Suppose a time when genuine atheism replaces the self-indulgent frivolity and faked nihilism, the “blowing neither hot nor cold,” of current postmodernisms. “Let us suppose that atheism will come to possess and energize those who are masters of articulate form and builders of thought. Will their works rival the dimensions, the life-transforming strengths of persuasion we have known? What would be the atheist counterpart to a Michelangelo fresco or King Lear ? It would be impertinent to rule out the possibility. Or to deny the fascination of the prospect.” Such questions should not be ruled out of order. But, finally, history is very long and our present moment of discontent very short. Steiner is still placing his bets on the “grammars of creation” with its covenant between sign and signified, word and meaning, all premised upon the analogy between divine and human creation. The book’s concluding words: “We have long been, I believe that we still are, guests of creation. We owe to our host the courtesy of questioning.”

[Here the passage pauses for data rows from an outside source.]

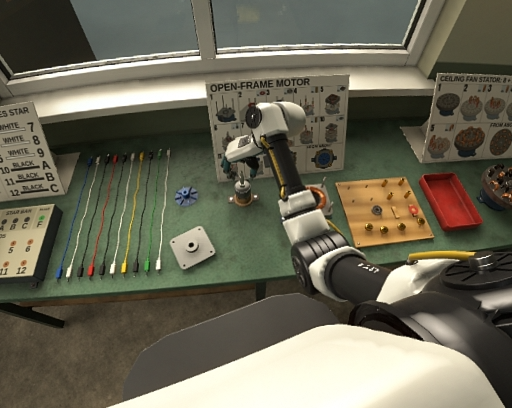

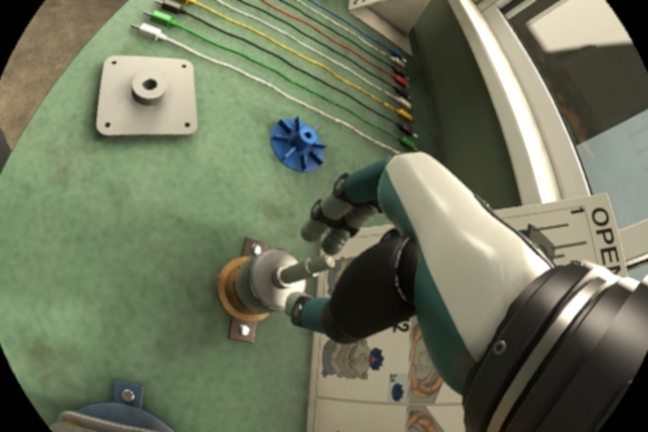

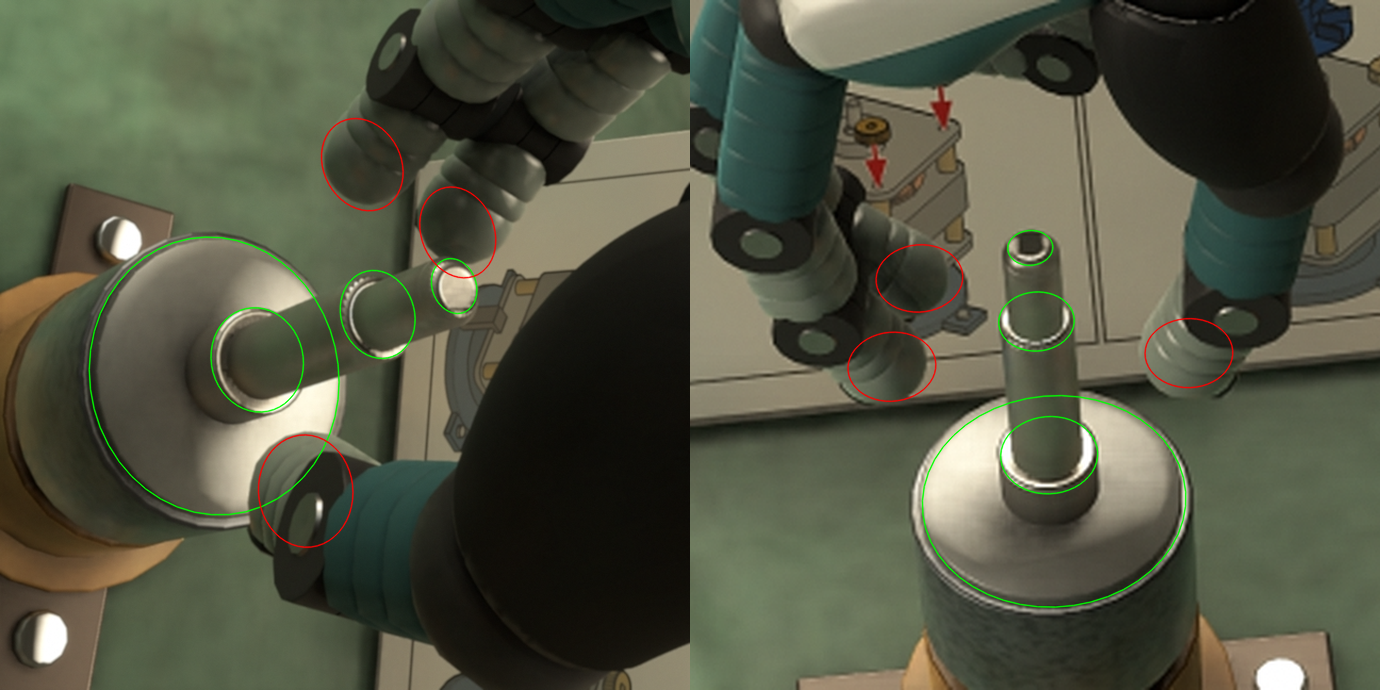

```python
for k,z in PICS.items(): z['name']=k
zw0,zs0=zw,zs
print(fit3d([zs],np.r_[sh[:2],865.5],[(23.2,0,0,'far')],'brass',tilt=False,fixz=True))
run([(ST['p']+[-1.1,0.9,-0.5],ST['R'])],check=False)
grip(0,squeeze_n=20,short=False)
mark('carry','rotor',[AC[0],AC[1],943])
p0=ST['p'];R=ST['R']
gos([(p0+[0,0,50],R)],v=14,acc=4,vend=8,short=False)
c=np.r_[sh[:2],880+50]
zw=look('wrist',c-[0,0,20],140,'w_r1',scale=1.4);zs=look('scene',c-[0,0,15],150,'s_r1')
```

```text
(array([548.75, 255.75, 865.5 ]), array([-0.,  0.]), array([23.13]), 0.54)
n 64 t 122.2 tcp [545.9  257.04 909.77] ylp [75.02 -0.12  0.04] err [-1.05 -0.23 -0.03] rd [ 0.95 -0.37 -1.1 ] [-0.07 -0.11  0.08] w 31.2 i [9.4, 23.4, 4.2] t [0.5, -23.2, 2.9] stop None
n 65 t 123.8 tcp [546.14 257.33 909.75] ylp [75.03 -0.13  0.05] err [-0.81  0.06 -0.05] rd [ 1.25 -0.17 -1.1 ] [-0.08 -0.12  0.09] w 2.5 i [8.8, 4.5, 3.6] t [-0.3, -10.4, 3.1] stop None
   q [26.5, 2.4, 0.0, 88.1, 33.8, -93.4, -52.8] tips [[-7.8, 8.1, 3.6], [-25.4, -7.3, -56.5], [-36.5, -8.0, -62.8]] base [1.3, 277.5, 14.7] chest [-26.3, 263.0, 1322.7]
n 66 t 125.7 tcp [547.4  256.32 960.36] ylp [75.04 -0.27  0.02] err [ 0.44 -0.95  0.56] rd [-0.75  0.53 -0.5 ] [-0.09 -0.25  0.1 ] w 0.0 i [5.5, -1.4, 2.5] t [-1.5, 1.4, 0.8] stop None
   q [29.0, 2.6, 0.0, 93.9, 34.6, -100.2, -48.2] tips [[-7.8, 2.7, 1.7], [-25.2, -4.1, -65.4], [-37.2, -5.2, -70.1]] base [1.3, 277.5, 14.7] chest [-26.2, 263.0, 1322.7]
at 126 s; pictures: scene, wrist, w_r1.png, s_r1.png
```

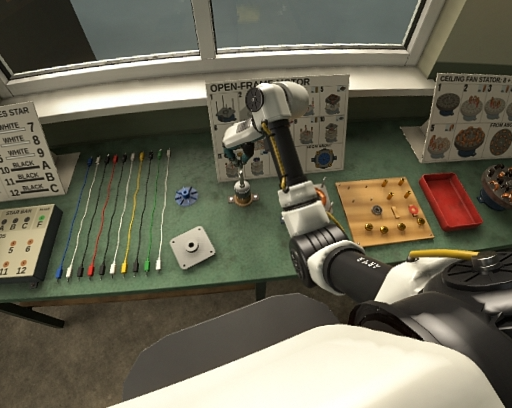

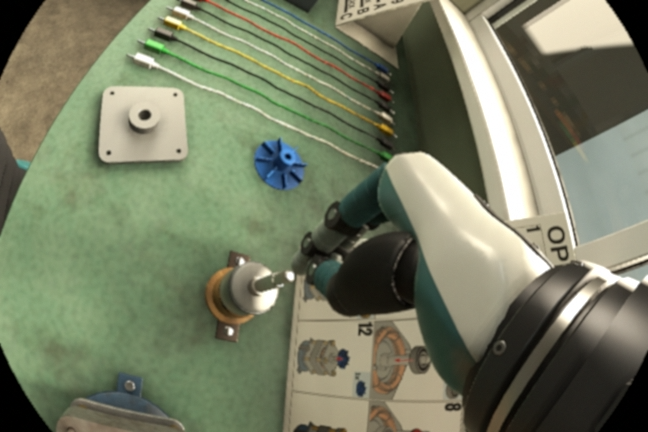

To move from George Steiner to Paul Fiddes and The Promised End is not to change the subject but it is to breathe a very different air. The move is from Steiner’s darkly brilliant, sometimes lugubrious and convoluted, ponderings to the clipped, transparent, and seemingly lucid style of Oxbridge debate. It is not that Fiddes has not entertained somber thoughts. The book is dedicated “to my son Benjamin,” about whom we are told only this: “1978-1998.” And the book’s title is drawn from Kent’s response to Lear’s lament over Cordelia, “Is this the promis’d end?” Fiddes, too, writes out of dark ponderings about beginnings and endings. Yet there is a lightness in his treatment of dark questions. He fully justifies his subtitle, “Eschatology in Theology and Literature,” displaying an admirable command of literature—from Beckett to Joyce to Woolf—and of theologians—from Barth to Pannenberg to Tillich to Moltmann. There are gestures backwards, to classical Greek and patristic sources, and throughout Fiddes says he wants to employ “the coinage of the tradition,” but the book is chiefly about what the twentieth century, especially its latter half, has made of beginnings and endings, and mainly of endings. Paul Fiddes brings together in a relatively (!) accessible way themes and arguments reflective of much of what contemporary theology is making of these matters.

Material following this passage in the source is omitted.